A woman who obtained the services of a psychic on social media, to contact her dead mother so that she could find closure after her mother’s death, claimed millions from the psychic after the latter allegedly blackmailed her by threatening to divulge certain intimate details if she was not paid.
The plaintiff, only identified as KA, turned to the Pietermaritzburg High Court in a bid to retrieve the more than R5 million which she paid to the psychic over months. Her father also instituted a claim for R540 000. This is money that he paid over to his daughter in the belief that she was setting up a beauty shop and needed the money.
His daughter, without telling him at the time, used the money as part of the blackmail money to pay the psychic.
The latter, only identified as a Ms Govender, represented herself in her defence. She pitched at court on the first day of the trial and then vanished. She left the court saying she was ill, but attempts to locate her since, failed. She thus did not place her version before the court.
The plaintiff and her father meanwhile asked that she had to repay the various amounts – running into more than R5m – on the grounds of unjust enrichment.
The plaintiff told the court that she was not present when her mother died of a heart attack. She had a close relationship with her late mother and she regarded her as a friend and a confidant. She had no opportunity to bid farewell and her heart was broken when her mother died in 2017. She saw an advertisement by the defendant offering psychic services and responded to it. The advertisement described the defendant as being able to connect with the dead.
The defendant told the daughter that she was able to connect with the mother and that she could communicate with her. The daughter desperately wanted those services because she wanted closure.

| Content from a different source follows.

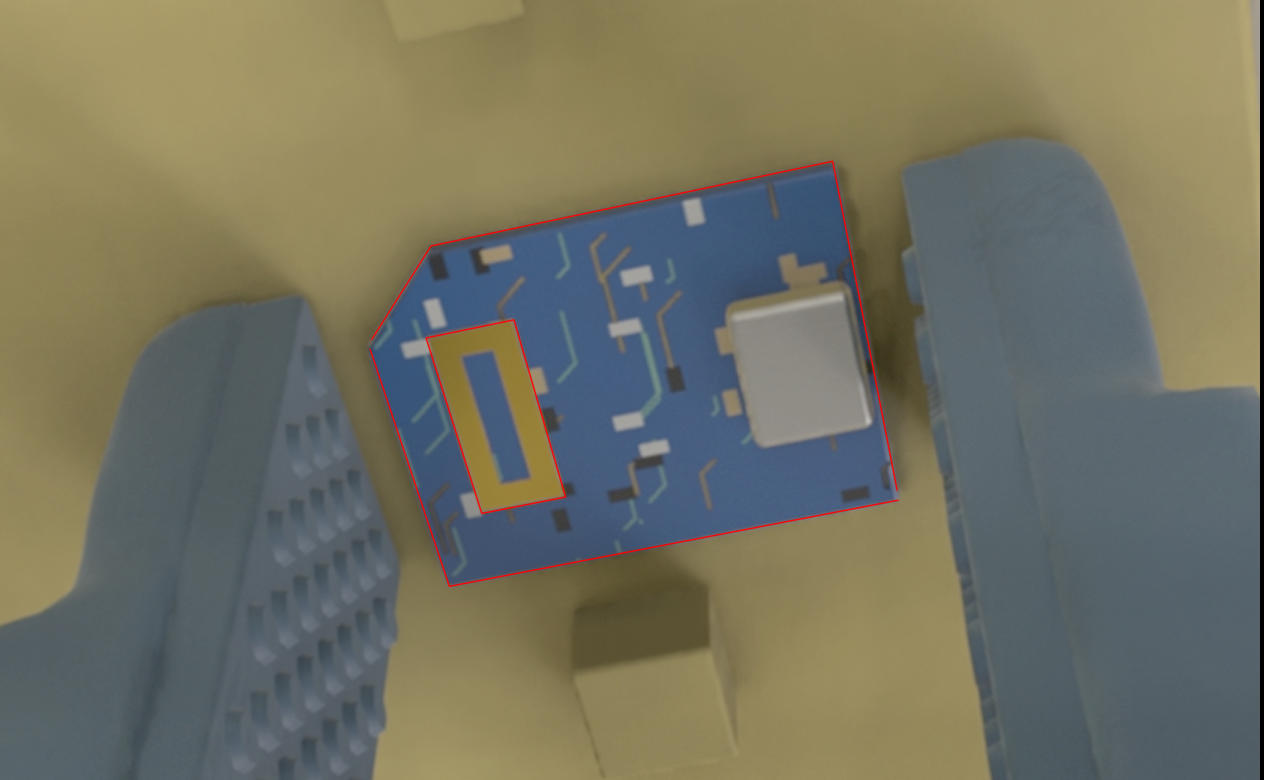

As they both shared the Hindu religion, the daughter believed the defendant had supernatural powers, which enabled her to pray to a deity and connect with the dead. The defendant’s fees were loosely discussed.
The daughter was not present when the defendant communicated with her late mother. She received updates on these communications and she was thus very happy with the services.

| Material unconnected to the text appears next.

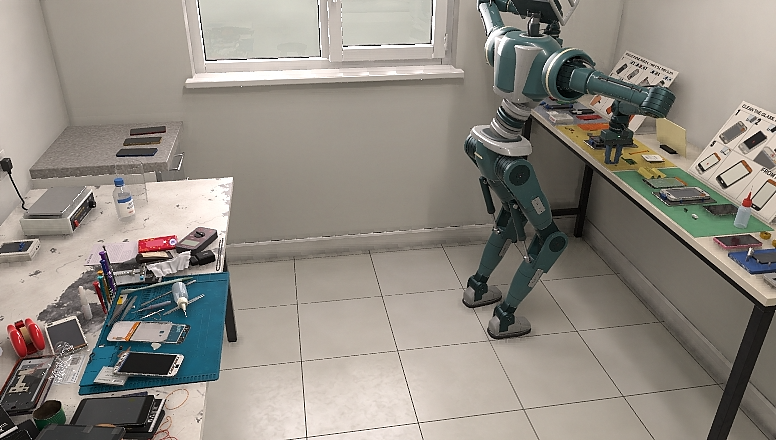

But a few months down the line, the defendant started blackmailing her, she said. This started off with the defendant telling the daughter that there were people who wanted to harm her. She then demanded money from the daughter to “cast a spell on these people”.
The blackmailing allegedly continued, with the defendant apparently threatening to post intimate details and pictures of the daughter on social media.
The daughter testified that she had shared the most intimate details of her relationship with her boyfriend and other relationships that she was involved in with the defendant. She trusted the defendant and she went as far as sending the defendant her explicit photographs that she would have sent to her boyfriend.
She was afraid that the exposure of the information by the defendant was going to disgrace her conservative family, who were respected by society.
The daughter made several payments, of which proof of payments were handed to court. One of the payments was made to a car dealership, demanded by the defendant, which she made for the purchase of a Ford Mustang on behalf of the defendant.
Pictures were handed to court showing the defendant wearing pieces of jewellery and a pendant with a Krugerrand coin. The pendant belonged to the daughter and it previously belonged to her late grandmother.
The alleged blackmail transactions amounted to R4 992 778.61.
Under pressure from the defendant, the daughter said she was also forced into a situation where she had to lie to her father that she needed money in order to make payments for the beauty salon.
She later confessed everything to her brother and then approached her current attorneys in order to take action against the defendant.
A clinical psychologist testified that the daughter was emotionally vulnerable and she was trapped in a traumatic relationship in which she was forced to pay for services that she did not want or face physical harm or reputational damage.
The court concluded that there was no evidence which suggested that the payments made before October 2017 (when the psychic was said to contact the deceased) were improper and that they were induced by means of fraudulent misrepresentations and/or extortion.
However, the payments made afterwards point to extortion. The defendant was ordered to pay back nearly R5m to the daughter and R540 000 to the father. The court also ruled that a copy of the judgment had to be handed to the prosecuting authority for consideration of instituting possible criminal proceedings against the defendant.